Los Miserables - Parte 4
Los Miserables - Parte 4 - Llueve -dijo Joly-, no quiero resfriarme.
- Yo prefiero un almuerzo a un entierro.
- Entonces nos quedamos -concluyó Laigle.
Y continuaron con su almuerzo alegremente. Pasaron las horas y ya no quedaba nadie más en la taberna. Laigle, bastante borracho, estaba sentado en la ventana cuando súbitamente sintió un tumulto en la calle y gritos de ¡a las armas! y vio pasar a sus amigos encabezados por Enjolras y seguidos por un extraño grupo vociferante. Llamó a gritos a Courfeyrac. Courfeyrac lo vio y se le acercó.
- ¿A dónde van? -preguntó Laigle.
- A hacer una barricada.
- Háganla aquí, este lugar está perfecto.
- Es cierto, Laigle, tienes razón.
Y a una señal de Courfeyrac, el tropel se precipitó hacia Corinto.

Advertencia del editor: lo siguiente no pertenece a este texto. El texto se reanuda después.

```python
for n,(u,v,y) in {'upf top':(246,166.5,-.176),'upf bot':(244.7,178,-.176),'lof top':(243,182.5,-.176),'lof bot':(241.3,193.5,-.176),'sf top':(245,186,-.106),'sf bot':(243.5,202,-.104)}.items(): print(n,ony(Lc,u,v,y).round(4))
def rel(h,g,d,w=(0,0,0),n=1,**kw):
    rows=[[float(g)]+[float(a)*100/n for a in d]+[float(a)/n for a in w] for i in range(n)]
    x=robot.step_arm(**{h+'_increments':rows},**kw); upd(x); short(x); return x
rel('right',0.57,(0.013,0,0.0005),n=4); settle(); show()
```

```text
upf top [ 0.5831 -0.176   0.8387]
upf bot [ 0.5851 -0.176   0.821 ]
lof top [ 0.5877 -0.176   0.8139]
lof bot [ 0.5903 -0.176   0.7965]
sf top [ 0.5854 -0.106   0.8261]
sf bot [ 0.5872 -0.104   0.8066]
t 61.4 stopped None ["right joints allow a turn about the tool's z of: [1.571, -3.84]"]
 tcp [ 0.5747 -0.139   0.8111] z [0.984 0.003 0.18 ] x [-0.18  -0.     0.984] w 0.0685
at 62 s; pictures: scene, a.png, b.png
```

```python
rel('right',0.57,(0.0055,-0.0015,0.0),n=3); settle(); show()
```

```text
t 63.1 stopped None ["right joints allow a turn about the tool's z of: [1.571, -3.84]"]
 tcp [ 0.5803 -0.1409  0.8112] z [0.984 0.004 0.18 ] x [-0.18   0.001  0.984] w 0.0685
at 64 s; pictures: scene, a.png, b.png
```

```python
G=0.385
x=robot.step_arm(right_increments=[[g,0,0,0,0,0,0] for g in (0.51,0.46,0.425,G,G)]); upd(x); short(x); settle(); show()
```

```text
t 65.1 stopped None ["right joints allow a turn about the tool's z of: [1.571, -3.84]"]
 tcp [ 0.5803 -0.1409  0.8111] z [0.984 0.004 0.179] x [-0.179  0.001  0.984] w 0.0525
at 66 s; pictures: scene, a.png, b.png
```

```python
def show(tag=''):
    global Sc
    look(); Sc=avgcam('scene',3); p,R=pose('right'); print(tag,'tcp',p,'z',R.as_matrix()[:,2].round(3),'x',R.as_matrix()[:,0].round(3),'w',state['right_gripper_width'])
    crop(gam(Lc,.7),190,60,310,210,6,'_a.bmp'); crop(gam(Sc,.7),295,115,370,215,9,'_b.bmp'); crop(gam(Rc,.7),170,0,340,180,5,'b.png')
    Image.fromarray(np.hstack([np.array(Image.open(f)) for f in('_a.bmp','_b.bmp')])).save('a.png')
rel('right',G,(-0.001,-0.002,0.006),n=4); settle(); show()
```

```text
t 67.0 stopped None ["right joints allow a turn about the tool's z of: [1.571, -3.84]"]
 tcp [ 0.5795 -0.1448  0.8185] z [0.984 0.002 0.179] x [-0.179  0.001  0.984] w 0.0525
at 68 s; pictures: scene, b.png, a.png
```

A aquella famosa barricada de la Chanvrerie, sumergida hoy en una noche profunda, es a la que vamos a dar un poco de luz.
Corinto se componía de una sala baja donde estaba el mostrador, y otra sala en el segundo piso a la que se subía por una escalera de caracol que se abría al techo; en la sala baja había una trampa por donde se bajaba al sótano. La cocina dividía el entresuelo del mostrador.